Today, many utilities don’t have the necessary inputs to accurately apply Artificial Intelligence (AI) in a useful way. In fact, many don’t even know where their poles are located, let alone how to apply AI to their data models. Little do they know, the possibilities are endless – from detecting damage and defects on poles, to understanding how and where to divert electricity during storm events.

AI offers sophisticated tools to address a raft of other challenges from asset maintenance to customer engagement. In today’s blog we show how utilities can use it to glean insights from big data, enhance their decision-making, and anticipate failures with pinpoint accuracy.

The Age of Neural Networks: What Does It Mean?

AI is set to transform utility management. Utility bosses recognize its power, at least in theory, as Itron’s recent survey of 600 providers – entitled ‘Exploring AI for Utilities: The Promise and Challenges of Artificial Intelligence’ found that 86% believed it to be crucial to their energy transition and tackling operational issues in general.

But today’s transmission operators face daunting challenges: creaking infrastructure, growing customer demand, and climatic threats. They often lack the precise data inputs necessary to harness AI effectively. Utilities need to get to work on fully mapping their assets; fortunately, AI can also help here. Once the assets are known, it can turn overwhelming data volumes into actionable knowledge.
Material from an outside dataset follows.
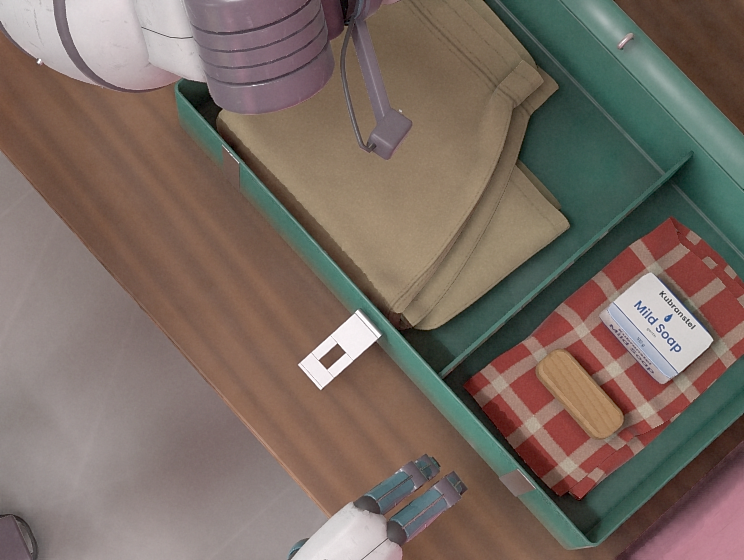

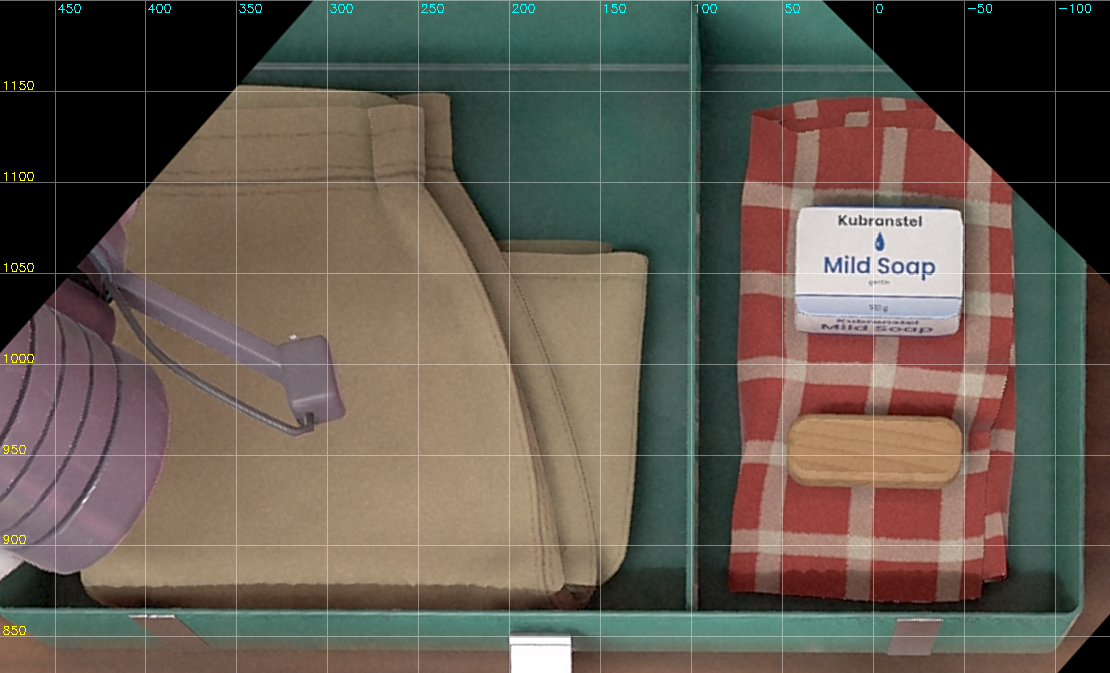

In fact, rapidly improving neural networks allow for the interpretation of vast, complex, multi-dimensional datasets. In real-world applications, they enhance and accelerate decision-making by enabling sharp predictive insights and helping utilities to fine-tune their operational strategies in a way that traditional systems could never achieve.

In particular, utilities are better equipped to preemptively adjust load distributions and avoid overloads in extreme weather conditions.

A recent case from Europe’s July 2024 heatwave illustrates this well. In these sweltering conditions, an operator used neural networks to monitor grid stress points in real-time, preventing failure by redistributing power loads dynamically​. This incident confirmed that AI is fully up to the task of protecting the modern grid against harsh environmental and operational stresses.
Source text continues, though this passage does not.